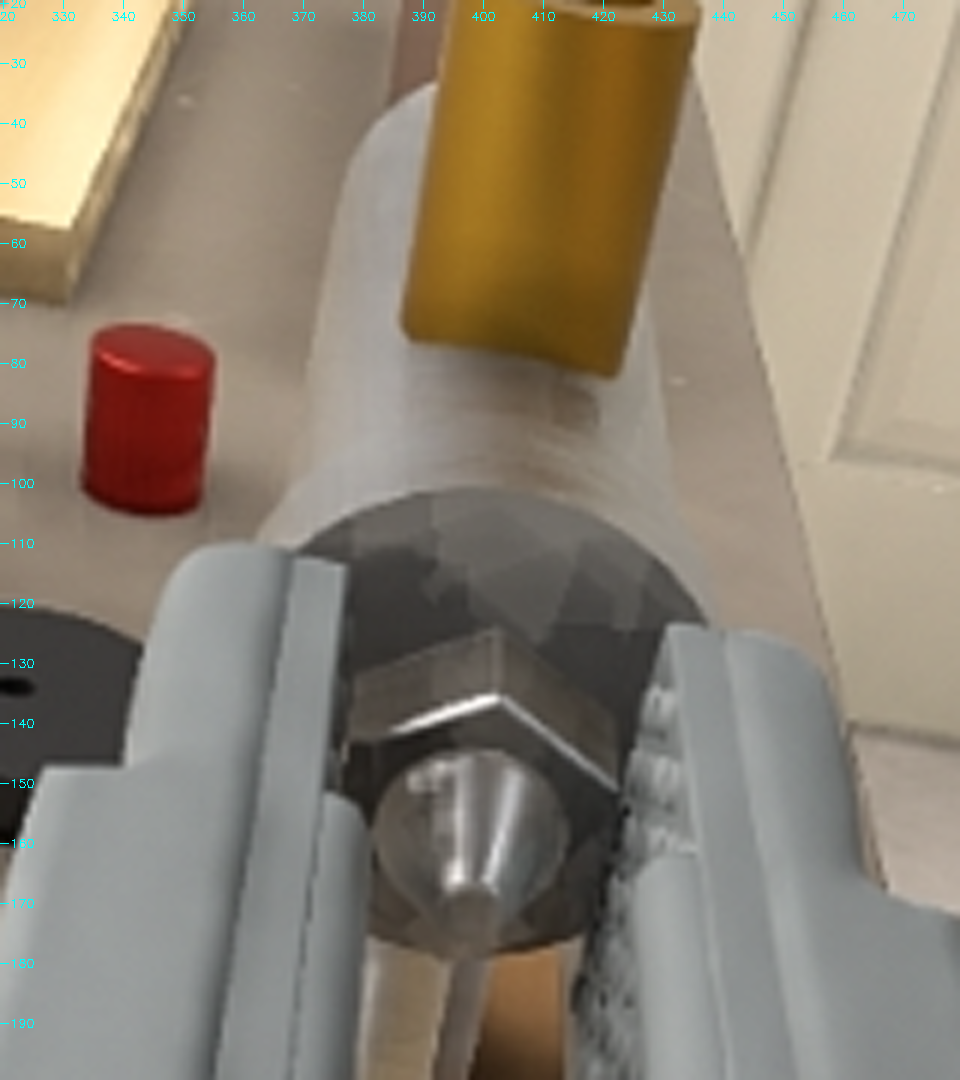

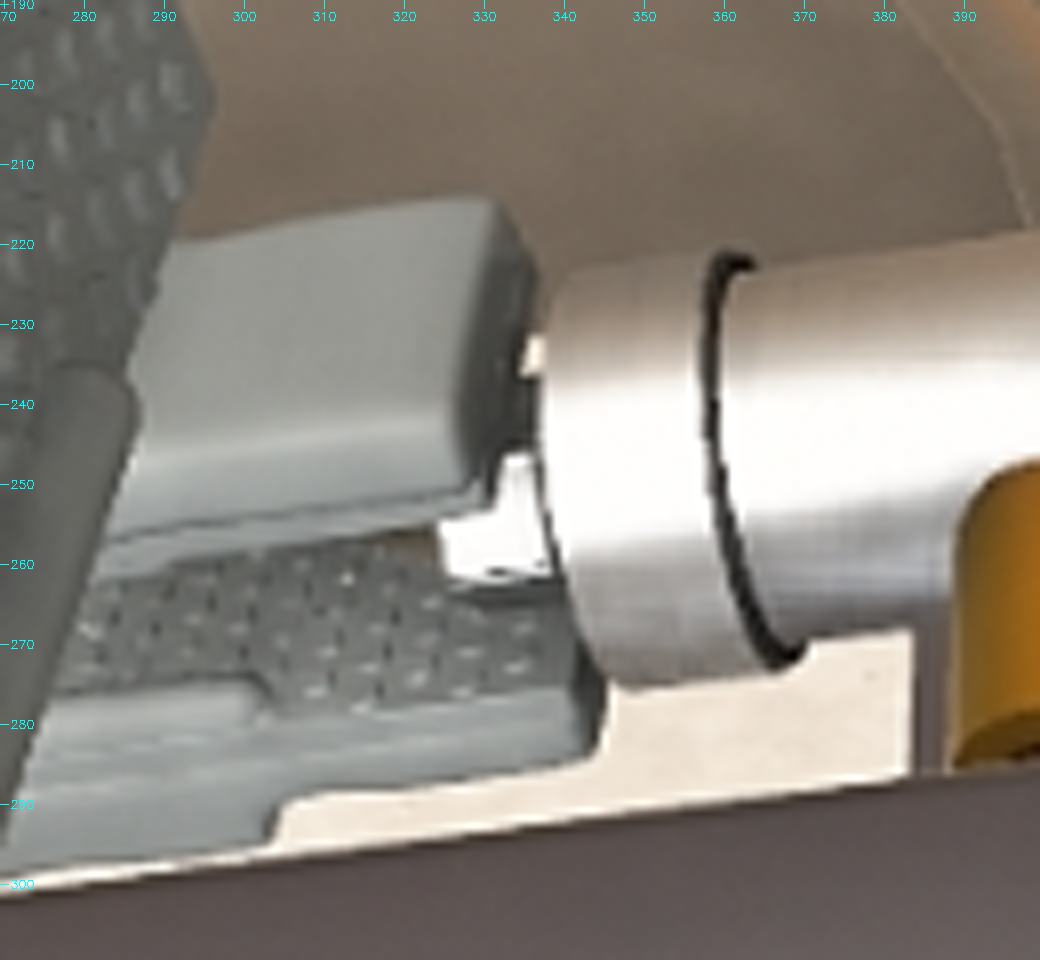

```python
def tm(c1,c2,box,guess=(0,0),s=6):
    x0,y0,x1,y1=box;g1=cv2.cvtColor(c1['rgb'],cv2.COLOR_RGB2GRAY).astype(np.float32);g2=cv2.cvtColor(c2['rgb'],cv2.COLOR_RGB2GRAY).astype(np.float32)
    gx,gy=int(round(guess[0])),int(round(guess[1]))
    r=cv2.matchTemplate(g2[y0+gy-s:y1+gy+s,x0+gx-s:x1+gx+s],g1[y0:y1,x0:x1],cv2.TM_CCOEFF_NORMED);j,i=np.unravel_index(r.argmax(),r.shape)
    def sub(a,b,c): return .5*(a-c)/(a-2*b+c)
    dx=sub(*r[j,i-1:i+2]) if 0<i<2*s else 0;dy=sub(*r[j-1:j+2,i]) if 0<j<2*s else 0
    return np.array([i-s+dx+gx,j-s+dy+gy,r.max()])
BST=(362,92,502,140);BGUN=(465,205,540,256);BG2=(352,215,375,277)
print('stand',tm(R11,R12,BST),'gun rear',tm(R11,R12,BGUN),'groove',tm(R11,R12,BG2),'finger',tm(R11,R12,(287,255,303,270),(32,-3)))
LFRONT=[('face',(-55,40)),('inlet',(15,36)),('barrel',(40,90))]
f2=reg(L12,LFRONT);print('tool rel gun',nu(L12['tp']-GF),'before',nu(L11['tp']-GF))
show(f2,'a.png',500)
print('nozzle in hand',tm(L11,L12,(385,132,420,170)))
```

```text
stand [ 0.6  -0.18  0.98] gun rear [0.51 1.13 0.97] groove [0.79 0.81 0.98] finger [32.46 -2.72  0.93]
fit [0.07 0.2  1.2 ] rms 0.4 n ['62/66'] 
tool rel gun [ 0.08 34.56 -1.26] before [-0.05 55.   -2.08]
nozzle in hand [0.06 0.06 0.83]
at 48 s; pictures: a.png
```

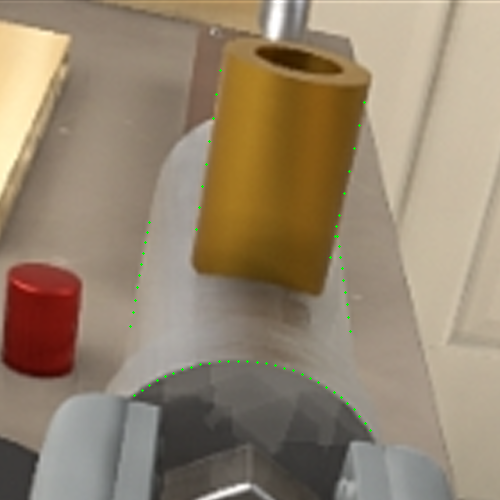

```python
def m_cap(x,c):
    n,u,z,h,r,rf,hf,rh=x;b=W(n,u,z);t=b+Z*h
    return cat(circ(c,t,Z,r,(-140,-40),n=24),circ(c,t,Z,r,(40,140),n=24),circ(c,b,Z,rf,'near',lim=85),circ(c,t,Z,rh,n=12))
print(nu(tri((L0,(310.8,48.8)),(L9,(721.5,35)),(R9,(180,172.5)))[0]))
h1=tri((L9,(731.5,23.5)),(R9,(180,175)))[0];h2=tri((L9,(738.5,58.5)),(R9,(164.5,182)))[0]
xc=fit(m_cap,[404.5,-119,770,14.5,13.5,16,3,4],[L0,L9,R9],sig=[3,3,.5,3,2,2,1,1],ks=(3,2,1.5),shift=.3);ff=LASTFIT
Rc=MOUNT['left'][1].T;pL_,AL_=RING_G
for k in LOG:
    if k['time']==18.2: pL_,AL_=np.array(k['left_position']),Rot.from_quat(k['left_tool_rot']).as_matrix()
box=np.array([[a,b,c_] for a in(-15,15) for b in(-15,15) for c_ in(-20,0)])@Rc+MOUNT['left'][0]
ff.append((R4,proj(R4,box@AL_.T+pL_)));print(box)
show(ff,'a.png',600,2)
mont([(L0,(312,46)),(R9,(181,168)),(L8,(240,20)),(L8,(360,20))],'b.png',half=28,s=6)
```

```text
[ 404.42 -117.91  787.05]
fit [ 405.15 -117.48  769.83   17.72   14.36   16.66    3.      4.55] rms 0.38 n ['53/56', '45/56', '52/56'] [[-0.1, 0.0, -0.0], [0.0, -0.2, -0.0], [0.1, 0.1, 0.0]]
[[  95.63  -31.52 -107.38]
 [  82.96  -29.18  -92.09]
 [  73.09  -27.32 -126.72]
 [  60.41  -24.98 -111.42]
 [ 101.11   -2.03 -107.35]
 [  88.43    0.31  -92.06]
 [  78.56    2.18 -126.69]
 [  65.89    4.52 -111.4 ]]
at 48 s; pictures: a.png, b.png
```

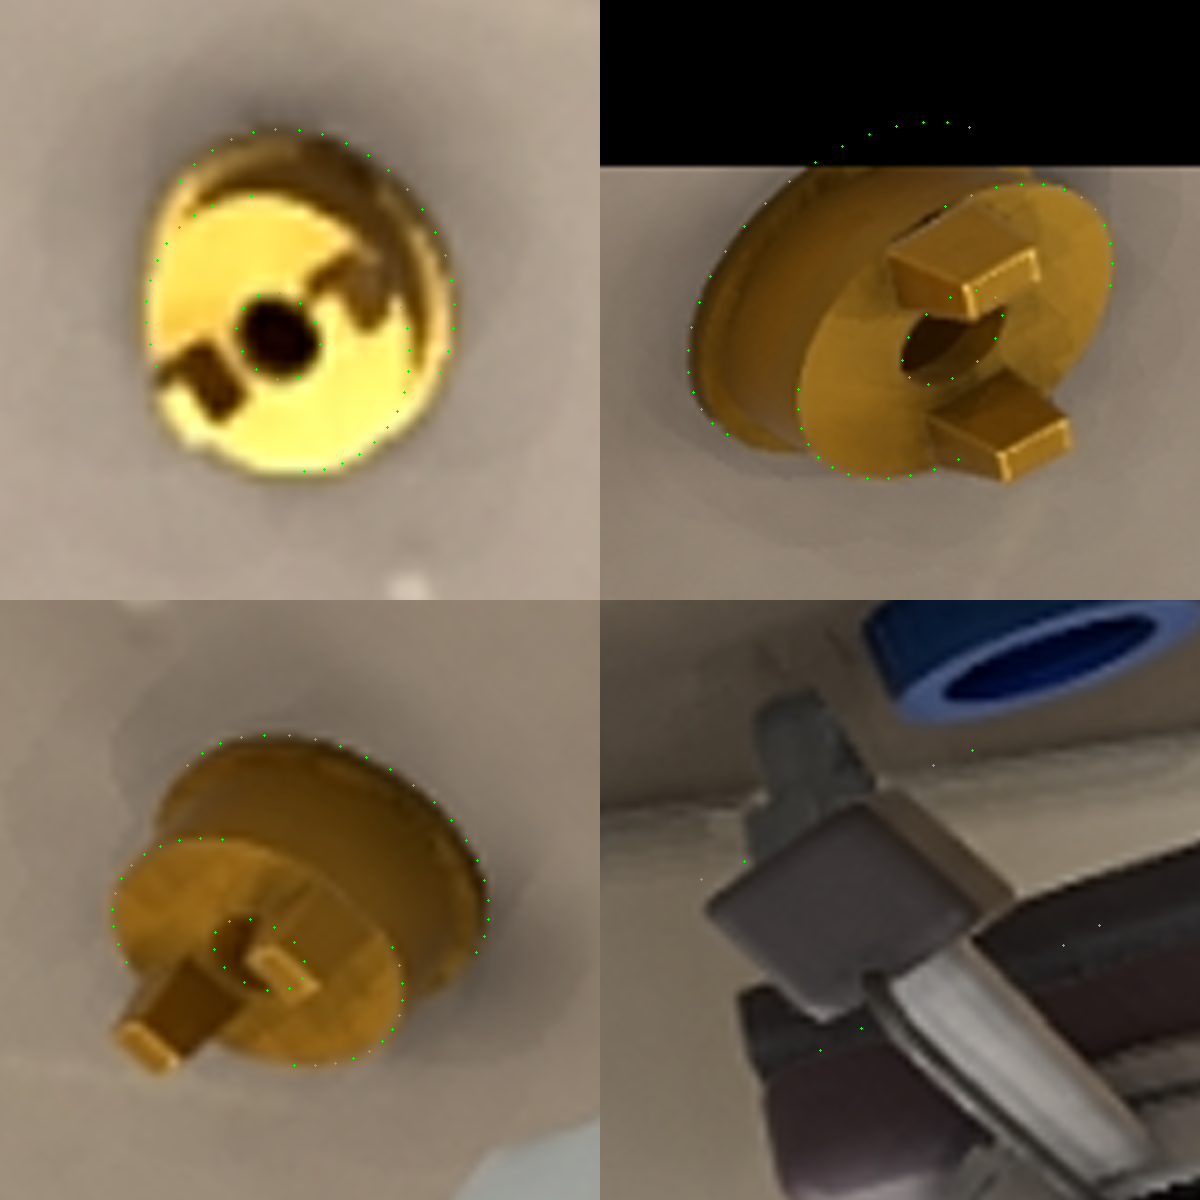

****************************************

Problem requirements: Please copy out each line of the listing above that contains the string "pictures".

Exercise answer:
at 48 s; pictures: a.png
at 48 s; pictures: a.png, b.png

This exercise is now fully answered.